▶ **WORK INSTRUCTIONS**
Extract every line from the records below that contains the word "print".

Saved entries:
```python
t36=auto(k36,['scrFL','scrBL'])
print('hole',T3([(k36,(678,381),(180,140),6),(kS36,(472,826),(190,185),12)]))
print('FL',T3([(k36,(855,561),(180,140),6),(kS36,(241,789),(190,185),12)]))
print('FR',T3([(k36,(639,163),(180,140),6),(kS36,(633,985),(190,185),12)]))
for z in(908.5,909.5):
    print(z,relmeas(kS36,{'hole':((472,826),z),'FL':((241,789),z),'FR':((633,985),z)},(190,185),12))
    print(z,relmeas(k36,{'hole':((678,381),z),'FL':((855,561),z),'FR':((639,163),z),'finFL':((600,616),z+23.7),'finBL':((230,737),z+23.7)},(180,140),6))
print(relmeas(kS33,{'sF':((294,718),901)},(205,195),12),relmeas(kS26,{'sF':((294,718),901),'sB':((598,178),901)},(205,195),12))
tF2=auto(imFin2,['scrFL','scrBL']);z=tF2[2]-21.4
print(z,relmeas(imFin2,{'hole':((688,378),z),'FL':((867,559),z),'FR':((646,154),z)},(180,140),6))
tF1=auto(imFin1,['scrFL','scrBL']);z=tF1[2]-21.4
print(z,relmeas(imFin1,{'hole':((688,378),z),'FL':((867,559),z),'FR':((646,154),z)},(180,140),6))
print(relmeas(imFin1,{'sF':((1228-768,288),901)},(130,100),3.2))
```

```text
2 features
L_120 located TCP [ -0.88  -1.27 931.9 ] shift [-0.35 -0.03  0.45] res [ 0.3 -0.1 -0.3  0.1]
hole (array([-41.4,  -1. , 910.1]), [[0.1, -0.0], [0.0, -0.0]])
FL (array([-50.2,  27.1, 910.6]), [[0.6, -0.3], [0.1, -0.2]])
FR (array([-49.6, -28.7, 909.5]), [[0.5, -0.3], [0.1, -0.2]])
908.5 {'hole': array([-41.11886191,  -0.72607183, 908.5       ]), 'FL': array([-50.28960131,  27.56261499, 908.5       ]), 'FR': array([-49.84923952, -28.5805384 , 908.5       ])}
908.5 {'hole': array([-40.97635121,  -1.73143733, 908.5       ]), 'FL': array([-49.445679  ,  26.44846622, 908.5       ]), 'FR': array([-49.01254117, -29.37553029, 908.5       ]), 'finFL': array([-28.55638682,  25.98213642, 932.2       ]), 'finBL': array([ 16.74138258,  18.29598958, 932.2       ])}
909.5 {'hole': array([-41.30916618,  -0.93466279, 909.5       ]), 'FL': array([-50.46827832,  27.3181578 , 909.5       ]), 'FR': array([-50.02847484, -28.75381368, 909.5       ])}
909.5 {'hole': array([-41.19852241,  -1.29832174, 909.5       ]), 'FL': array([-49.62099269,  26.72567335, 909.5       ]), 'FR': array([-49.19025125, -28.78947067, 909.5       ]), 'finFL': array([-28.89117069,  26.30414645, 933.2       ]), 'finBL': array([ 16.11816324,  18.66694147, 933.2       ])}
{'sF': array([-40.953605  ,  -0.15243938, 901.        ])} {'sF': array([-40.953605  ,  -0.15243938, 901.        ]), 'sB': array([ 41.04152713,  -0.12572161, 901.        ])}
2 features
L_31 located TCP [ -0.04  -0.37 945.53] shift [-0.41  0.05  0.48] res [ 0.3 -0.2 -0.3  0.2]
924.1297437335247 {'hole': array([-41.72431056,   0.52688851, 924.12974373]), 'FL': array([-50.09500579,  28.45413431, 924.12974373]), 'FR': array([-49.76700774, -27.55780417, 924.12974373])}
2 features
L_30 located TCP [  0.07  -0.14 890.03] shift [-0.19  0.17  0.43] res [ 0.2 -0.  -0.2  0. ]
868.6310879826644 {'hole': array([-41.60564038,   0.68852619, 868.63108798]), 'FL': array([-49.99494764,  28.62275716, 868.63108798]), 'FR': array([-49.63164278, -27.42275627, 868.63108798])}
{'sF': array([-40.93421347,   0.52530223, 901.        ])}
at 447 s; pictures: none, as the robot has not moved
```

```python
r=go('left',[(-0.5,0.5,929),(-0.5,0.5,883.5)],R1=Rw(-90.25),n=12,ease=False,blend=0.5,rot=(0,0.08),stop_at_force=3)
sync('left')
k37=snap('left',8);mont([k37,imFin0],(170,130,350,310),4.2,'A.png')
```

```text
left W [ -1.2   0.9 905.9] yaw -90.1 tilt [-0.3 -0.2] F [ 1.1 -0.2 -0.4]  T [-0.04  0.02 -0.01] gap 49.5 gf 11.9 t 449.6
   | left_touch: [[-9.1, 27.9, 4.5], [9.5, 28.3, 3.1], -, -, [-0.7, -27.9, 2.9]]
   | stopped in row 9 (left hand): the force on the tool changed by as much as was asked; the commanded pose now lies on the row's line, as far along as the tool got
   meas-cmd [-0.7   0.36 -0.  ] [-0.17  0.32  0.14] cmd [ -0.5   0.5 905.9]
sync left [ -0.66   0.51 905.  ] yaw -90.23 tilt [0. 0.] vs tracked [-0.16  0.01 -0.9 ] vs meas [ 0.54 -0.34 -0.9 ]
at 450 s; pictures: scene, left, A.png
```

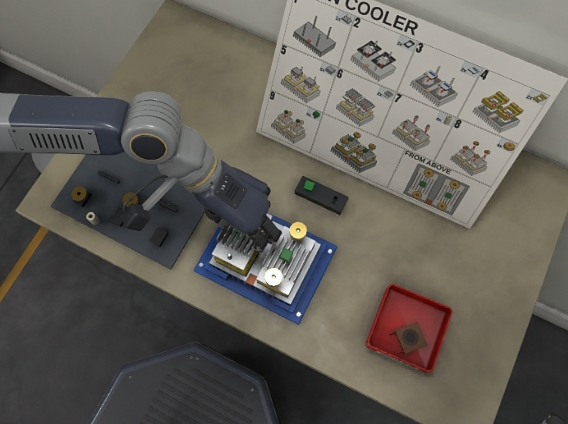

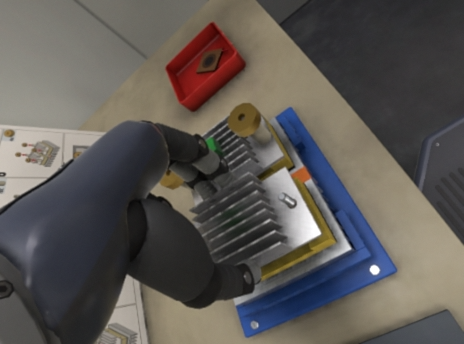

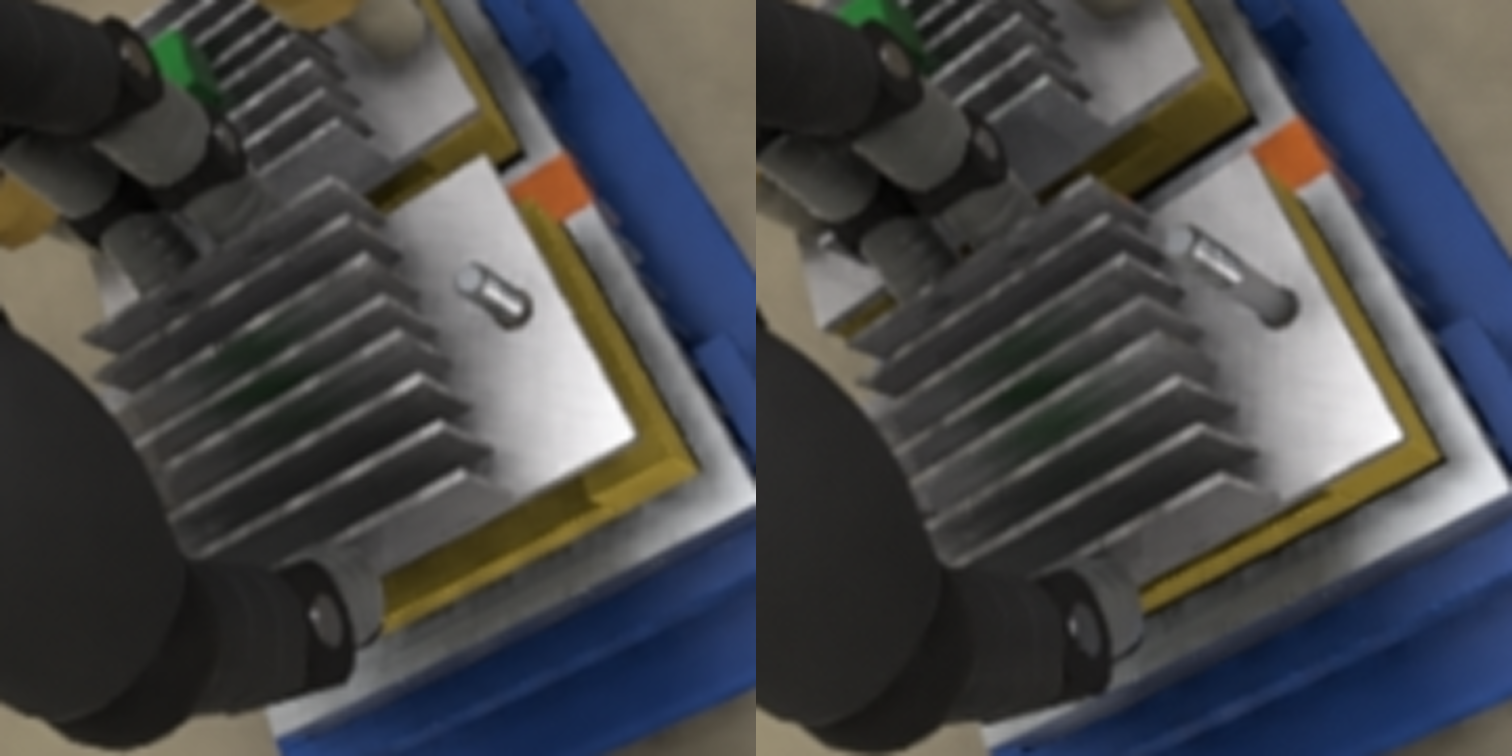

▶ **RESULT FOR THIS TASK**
print('hole',T3([(k36,(678,381),(180,140),6),(kS36,(472,826),(190,185),12)]))
print('FL',T3([(k36,(855,561),(180,140),6),(kS36,(241,789),(190,185),12)]))
print('FR',T3([(k36,(639,163),(180,140),6),(kS36,(633,985),(190,185),12)]))
    print(z,relmeas(kS36,{'hole':((472,826),z),'FL':((241,789),z),'FR':((633,985),z)},(190,185),12))
    print(z,relmeas(k36,{'hole':((678,381),z),'FL':((855,561),z),'FR':((639,163),z),'finFL':((600,616),z+23.7),'finBL':((230,737),z+23.7)},(180,140),6))
print(relmeas(kS33,{'sF':((294,718),901)},(205,195),12),relmeas(kS26,{'sF':((294,718),901),'sB':((598,178),901)},(205,195),12))
print(z,relmeas(imFin2,{'hole':((688,378),z),'FL':((867,559),z),'FR':((646,154),z)},(180,140),6))
print(z,relmeas(imFin1,{'hole':((688,378),z),'FL':((867,559),z),'FR':((646,154),z)},(180,140),6))
print(relmeas(imFin1,{'sF':((1228-768,288),901)},(130,100),3.2))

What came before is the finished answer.